Kenneth C. Anderson, MD
The updated NCCN guideline on the diagnostic criteria for and management of multiple myeloma (MM)—Version 3.2016—broadens the population of patients eligible for therapy by expanding the active myeloma category and also integrates novel therapies at all stages of disease.
Speaking at the 2016 NCCN Annual Conference, Kenneth Anderson, MD, noted 7 new drug approvals with indications in MM in 2015 alone.1
“In the guidelines this year, the criteria for treatment of multiple myeloma have changed,” said Anderson, director of the Multiple Myeloma Center at Dana-Farber Cancer Institute. “Previously, treatment has demanded abnormalities in calcium, renal function, anemia, and bone disease [the so-called CRAB features]. However, that is no longer true.”
Even without CRAB features, the following are sufficient to define active MM in asymptomatic patients, and qualify such patients for treatment, according to the NCCN:
• Bone marrow plasmacytosis ≥60%
• Abnormal free light chain ratio ≥100 (involved kappa) or <0.01 (involved lambda)
• Focal bone marrow lesions detected by functional imaging
The new iteration of the MM guideline includes a revised International Staging System that incorporates cytogenetics for the first time to define prognosis following treatment. In addition, more stringent measures of complete response (CR) are a part of Version 3.2016. A molecular CR is defined as <1 myeloma cell of 1 million normal cells by sequencing, or immunophenotypic CR by multicolor flow cytometry, the most sensitive of which can detect <1 myeloma of 1 million normal cells.
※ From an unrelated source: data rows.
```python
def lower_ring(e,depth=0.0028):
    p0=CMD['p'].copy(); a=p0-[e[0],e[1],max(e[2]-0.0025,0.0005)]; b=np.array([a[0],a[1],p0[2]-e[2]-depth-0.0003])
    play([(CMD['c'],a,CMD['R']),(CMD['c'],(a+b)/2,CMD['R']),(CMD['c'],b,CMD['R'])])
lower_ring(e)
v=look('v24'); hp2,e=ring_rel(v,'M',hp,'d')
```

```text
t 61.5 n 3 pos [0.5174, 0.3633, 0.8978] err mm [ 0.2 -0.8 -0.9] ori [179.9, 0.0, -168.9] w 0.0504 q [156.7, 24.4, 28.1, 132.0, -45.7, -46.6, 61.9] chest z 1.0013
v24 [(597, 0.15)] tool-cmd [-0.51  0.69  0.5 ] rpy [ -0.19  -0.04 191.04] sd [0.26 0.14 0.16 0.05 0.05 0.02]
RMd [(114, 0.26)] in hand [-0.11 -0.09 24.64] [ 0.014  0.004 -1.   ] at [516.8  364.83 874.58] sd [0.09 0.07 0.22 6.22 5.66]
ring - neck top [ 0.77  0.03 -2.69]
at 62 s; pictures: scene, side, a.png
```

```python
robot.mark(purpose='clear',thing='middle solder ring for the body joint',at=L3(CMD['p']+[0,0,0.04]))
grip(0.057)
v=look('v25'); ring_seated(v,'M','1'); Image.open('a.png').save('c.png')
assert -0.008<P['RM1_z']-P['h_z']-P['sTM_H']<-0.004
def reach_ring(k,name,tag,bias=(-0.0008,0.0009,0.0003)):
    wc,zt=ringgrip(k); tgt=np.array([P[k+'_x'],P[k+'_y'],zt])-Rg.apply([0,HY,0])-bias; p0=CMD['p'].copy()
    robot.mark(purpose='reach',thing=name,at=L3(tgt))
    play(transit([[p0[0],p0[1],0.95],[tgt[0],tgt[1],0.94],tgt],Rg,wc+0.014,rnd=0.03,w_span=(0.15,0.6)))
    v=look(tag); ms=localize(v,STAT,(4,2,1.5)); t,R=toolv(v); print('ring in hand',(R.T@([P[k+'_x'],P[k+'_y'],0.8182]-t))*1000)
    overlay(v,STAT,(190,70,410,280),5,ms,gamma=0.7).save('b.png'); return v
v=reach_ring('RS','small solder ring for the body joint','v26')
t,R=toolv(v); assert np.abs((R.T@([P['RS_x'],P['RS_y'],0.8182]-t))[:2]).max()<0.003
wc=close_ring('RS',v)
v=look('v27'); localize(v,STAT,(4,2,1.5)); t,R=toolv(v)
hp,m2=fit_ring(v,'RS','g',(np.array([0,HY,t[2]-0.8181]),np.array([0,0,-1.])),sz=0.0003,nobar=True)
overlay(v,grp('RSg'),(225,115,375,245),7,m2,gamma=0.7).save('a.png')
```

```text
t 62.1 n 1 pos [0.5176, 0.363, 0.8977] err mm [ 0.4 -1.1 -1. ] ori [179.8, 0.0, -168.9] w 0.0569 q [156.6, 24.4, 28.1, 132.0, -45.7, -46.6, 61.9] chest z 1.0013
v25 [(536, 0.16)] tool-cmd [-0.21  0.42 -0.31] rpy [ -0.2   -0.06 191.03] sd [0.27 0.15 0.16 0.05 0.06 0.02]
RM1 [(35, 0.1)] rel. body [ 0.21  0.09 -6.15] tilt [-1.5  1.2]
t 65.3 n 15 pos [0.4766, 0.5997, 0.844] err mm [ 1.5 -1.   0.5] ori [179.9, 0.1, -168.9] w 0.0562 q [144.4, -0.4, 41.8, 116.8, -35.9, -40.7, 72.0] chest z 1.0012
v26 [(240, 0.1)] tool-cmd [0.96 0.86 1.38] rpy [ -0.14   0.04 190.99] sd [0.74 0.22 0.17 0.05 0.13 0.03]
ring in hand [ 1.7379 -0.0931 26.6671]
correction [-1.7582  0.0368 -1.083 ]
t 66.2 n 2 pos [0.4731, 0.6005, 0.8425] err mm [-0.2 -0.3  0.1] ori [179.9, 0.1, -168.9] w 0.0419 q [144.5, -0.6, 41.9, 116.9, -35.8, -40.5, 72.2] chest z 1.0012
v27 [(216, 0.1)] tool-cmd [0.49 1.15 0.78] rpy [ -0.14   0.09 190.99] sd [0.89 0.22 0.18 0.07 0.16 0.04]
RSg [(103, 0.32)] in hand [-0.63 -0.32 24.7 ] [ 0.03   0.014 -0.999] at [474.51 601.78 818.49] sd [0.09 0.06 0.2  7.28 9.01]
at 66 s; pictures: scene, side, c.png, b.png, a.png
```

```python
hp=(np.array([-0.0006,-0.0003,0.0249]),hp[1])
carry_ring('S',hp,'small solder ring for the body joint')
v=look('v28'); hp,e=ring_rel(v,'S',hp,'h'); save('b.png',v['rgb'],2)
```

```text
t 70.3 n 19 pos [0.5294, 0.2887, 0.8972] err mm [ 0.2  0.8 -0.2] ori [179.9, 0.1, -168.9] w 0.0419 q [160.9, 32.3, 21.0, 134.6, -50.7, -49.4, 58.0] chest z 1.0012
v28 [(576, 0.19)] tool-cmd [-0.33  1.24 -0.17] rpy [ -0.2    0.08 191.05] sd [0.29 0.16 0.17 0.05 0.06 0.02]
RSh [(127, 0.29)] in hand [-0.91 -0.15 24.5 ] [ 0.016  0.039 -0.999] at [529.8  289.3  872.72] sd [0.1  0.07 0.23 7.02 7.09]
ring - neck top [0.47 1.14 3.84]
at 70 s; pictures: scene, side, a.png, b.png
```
In bone marrow transplant candidates, primary treatment options in the most recent guideline include bortezomib/lenalidomide/dexamethasone (category 1) and ixazomib (a new oral proteasome inhibitor)/lenalidomide/dexamethasone.
A recommendation for the use of combination therapy in newly diagnosed MM is based on synergies in activity in preclinical models and in the clinic, said Anderson. The triplet of bortezomib/lenalidomide/dexamethasone improves CR rates (including molecular CR), progression-free survival (PFS), and overall survival (OS) compared with lenalidomide/dexamethasone.2
The recommendation to use triplet therapy up front applies to transplant candidates and very fit nontransplant candidates.
Whether the patient proceeds to transplant or not, maintenance therapy following induction therapy “is a standard of practice in MM,” he said. Preferred maintenance regimens in the new guideline are bortezomib, lenalidomide, and thalidomide. PFS is approximately doubled with the use of lenalidomide maintenance posttransplant. In North America, maintenance until progression is recommended. Subcutaneous bortezomib every other week as maintenance has also conferred a PFS and 5-year OS advantage versus no maintenance, whether or not the patient undergoes transplant.3
Carfilzomib/lenalidomide, and dexamethasone was included in the new guideline as a category 2A (other) therapy based on a phase 1/2 study showing a 100% CR and 85% stringent or near CR.4
Ixazomib has a half-life of 3 to 4 days, requiring only once weekly administration. An all-oral regimen of ixazomib/lenalidomide/dexamethasone for the initial treatment of MM produced a 100% response rate. Ixazomib used as single agent for maintenance upgraded these responses.5
Attempts to improve upon the responses with triplet therapy include the addition of panobinostat, a broad-acting histone deacetylase inhibitor, as a fourth agent, or a monoclonal antibody.
In newly diagnosed nontransplant candidates, primary therapy in Version 3.2016 now includes lenalidomide/bortezomib/dexamethasone (category 1) and ixazomib/lenalidomide/dexamethasone as an “other” regimen. Adding novel agents to melphalan and prednisone in this setting has translated into improvement in PFS and OS.